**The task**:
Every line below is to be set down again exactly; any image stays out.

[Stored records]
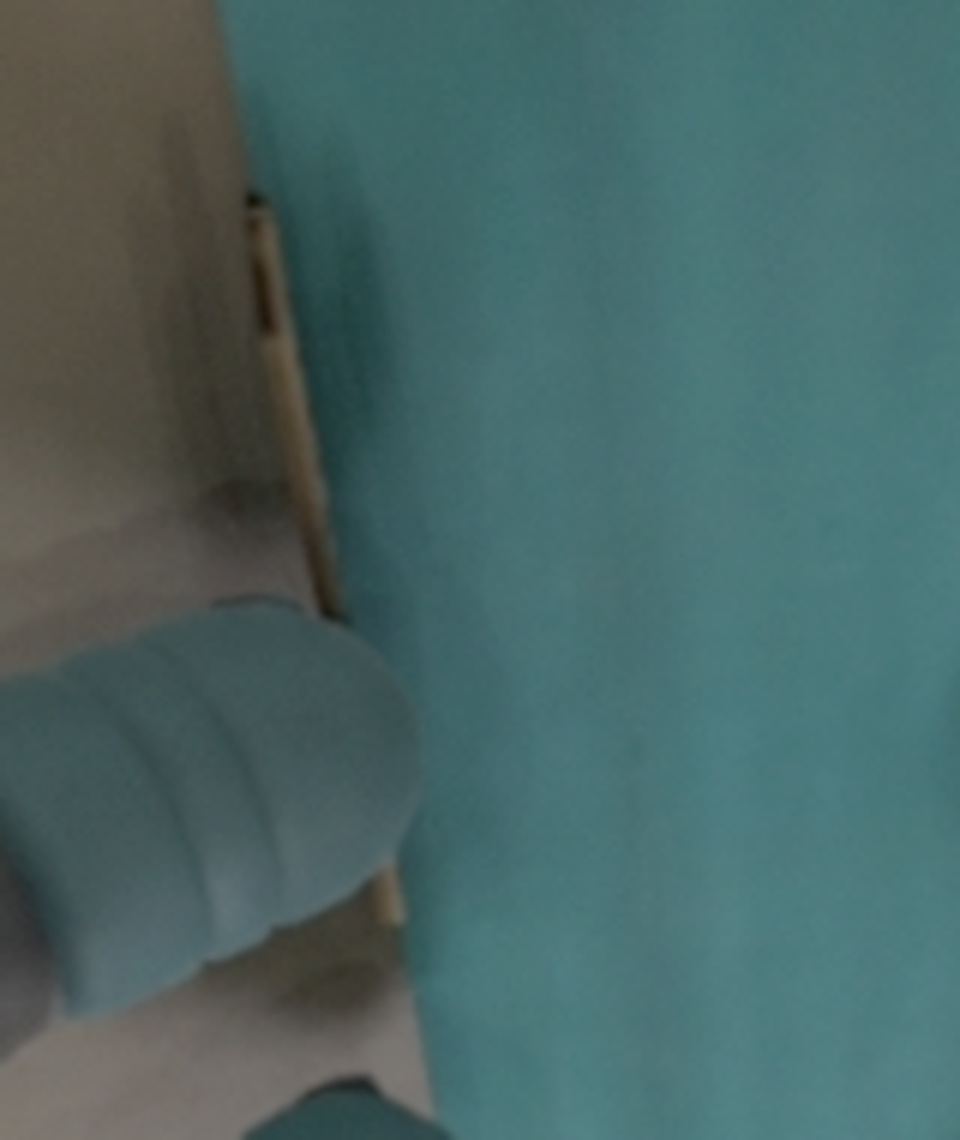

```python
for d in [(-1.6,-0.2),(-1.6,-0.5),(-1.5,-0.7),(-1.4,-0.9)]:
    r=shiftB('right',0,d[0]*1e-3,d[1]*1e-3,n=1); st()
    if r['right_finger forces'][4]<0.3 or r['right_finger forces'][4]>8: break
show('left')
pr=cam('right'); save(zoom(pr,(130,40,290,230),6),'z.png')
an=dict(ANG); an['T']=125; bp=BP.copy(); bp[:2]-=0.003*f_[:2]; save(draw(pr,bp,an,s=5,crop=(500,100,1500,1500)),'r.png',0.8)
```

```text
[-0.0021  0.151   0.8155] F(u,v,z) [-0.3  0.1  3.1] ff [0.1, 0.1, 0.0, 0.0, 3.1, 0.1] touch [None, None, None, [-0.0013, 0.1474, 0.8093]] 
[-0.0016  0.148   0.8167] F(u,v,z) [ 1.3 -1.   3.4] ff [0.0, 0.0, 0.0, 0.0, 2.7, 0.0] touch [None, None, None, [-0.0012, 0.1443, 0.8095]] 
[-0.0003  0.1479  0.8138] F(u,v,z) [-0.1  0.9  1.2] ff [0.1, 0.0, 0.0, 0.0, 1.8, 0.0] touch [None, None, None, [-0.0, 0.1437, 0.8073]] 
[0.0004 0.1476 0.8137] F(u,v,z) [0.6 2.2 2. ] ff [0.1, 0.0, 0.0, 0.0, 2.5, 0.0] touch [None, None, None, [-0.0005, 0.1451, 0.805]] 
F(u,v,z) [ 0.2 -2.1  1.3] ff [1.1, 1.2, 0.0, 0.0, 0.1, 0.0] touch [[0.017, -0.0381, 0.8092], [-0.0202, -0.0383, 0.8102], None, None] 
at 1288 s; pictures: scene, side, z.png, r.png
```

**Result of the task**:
```python
for d in [(-1.6,-0.2),(-1.6,-0.5),(-1.5,-0.7),(-1.4,-0.9)]:
    r=shiftB('right',0,d[0]*1e-3,d[1]*1e-3,n=1); st()
    if r['right_finger forces'][4]<0.3 or r['right_finger forces'][4]>8: break
show('left')
pr=cam('right'); save(zoom(pr,(130,40,290,230),6),'z.png')
an=dict(ANG); an['T']=125; bp=BP.copy(); bp[:2]-=0.003*f_[:2]; save(draw(pr,bp,an,s=5,crop=(500,100,1500,1500)),'r.png',0.8)
```

```text
[-0.0021  0.151   0.8155] F(u,v,z) [-0.3  0.1  3.1] ff [0.1, 0.1, 0.0, 0.0, 3.1, 0.1] touch [None, None, None, [-0.0013, 0.1474, 0.8093]] 
[-0.0016  0.148   0.8167] F(u,v,z) [ 1.3 -1.   3.4] ff [0.0, 0.0, 0.0, 0.0, 2.7, 0.0] touch [None, None, None, [-0.0012, 0.1443, 0.8095]] 
[-0.0003  0.1479  0.8138] F(u,v,z) [-0.1  0.9  1.2] ff [0.1, 0.0, 0.0, 0.0, 1.8, 0.0] touch [None, None, None, [-0.0, 0.1437, 0.8073]] 
[0.0004 0.1476 0.8137] F(u,v,z) [0.6 2.2 2. ] ff [0.1, 0.0, 0.0, 0.0, 2.5, 0.0] touch [None, None, None, [-0.0005, 0.1451, 0.805]] 
F(u,v,z) [ 0.2 -2.1  1.3] ff [1.1, 1.2, 0.0, 0.0, 0.1, 0.0] touch [[0.017, -0.0381, 0.8092], [-0.0202, -0.0383, 0.8102], None, None] 
at 1288 s; pictures: scene, side, z.png, r.png
```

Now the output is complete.